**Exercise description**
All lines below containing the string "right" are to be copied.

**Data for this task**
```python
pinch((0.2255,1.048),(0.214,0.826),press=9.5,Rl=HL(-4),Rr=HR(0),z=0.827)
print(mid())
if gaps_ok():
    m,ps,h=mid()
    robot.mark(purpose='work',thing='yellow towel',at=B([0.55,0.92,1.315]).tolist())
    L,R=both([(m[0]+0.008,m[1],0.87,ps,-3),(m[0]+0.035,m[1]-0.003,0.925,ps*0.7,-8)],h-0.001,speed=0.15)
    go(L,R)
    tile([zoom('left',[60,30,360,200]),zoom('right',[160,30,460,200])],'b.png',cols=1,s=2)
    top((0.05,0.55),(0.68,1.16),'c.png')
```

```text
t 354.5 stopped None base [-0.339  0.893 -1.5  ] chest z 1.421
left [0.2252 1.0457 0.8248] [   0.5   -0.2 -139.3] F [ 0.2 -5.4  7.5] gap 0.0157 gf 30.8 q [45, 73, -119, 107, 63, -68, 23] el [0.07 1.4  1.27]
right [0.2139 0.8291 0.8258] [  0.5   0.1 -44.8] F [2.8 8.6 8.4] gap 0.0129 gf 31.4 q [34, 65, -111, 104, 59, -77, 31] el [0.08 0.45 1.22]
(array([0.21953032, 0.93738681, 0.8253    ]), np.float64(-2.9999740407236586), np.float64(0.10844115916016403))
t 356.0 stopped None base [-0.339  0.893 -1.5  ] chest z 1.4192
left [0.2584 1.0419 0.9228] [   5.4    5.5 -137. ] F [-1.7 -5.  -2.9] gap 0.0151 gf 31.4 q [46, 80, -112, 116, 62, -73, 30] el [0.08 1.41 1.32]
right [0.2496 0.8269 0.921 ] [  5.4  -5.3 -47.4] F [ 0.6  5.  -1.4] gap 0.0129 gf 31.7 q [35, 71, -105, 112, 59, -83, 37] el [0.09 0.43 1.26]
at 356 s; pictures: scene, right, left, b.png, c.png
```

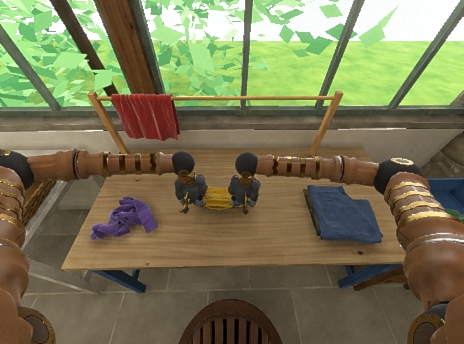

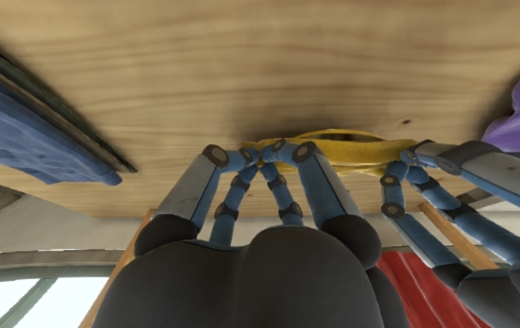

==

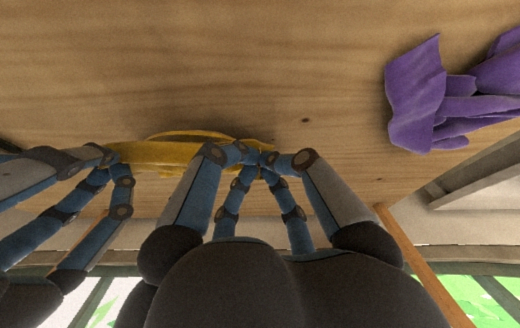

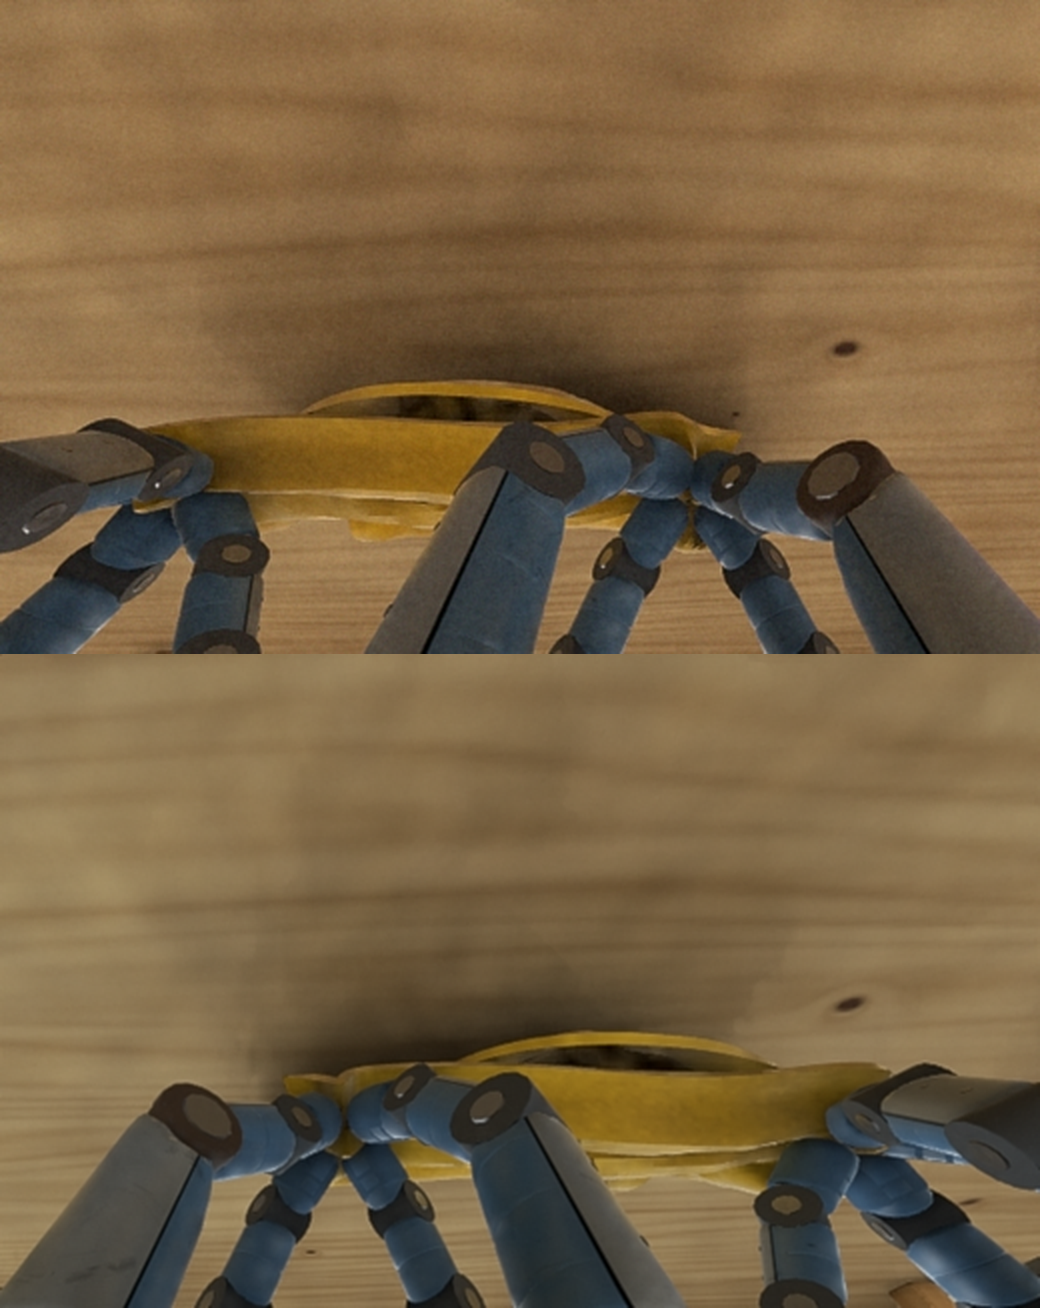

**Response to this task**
    tile([zoom('left',[60,30,360,200]),zoom('right',[160,30,460,200])],'b.png',cols=1,s=2)
right [0.2139 0.8291 0.8258] [  0.5   0.1 -44.8] F [2.8 8.6 8.4] gap 0.0129 gf 31.4 q [34, 65, -111, 104, 59, -77, 31] el [0.08 0.45 1.22]
right [0.2496 0.8269 0.921 ] [  5.4  -5.3 -47.4] F [ 0.6  5.  -1.4] gap 0.0129 gf 31.7 q [35, 71, -105, 112, 59, -83, 37] el [0.09 0.43 1.26]
at 356 s; pictures: scene, right, left, b.png, c.png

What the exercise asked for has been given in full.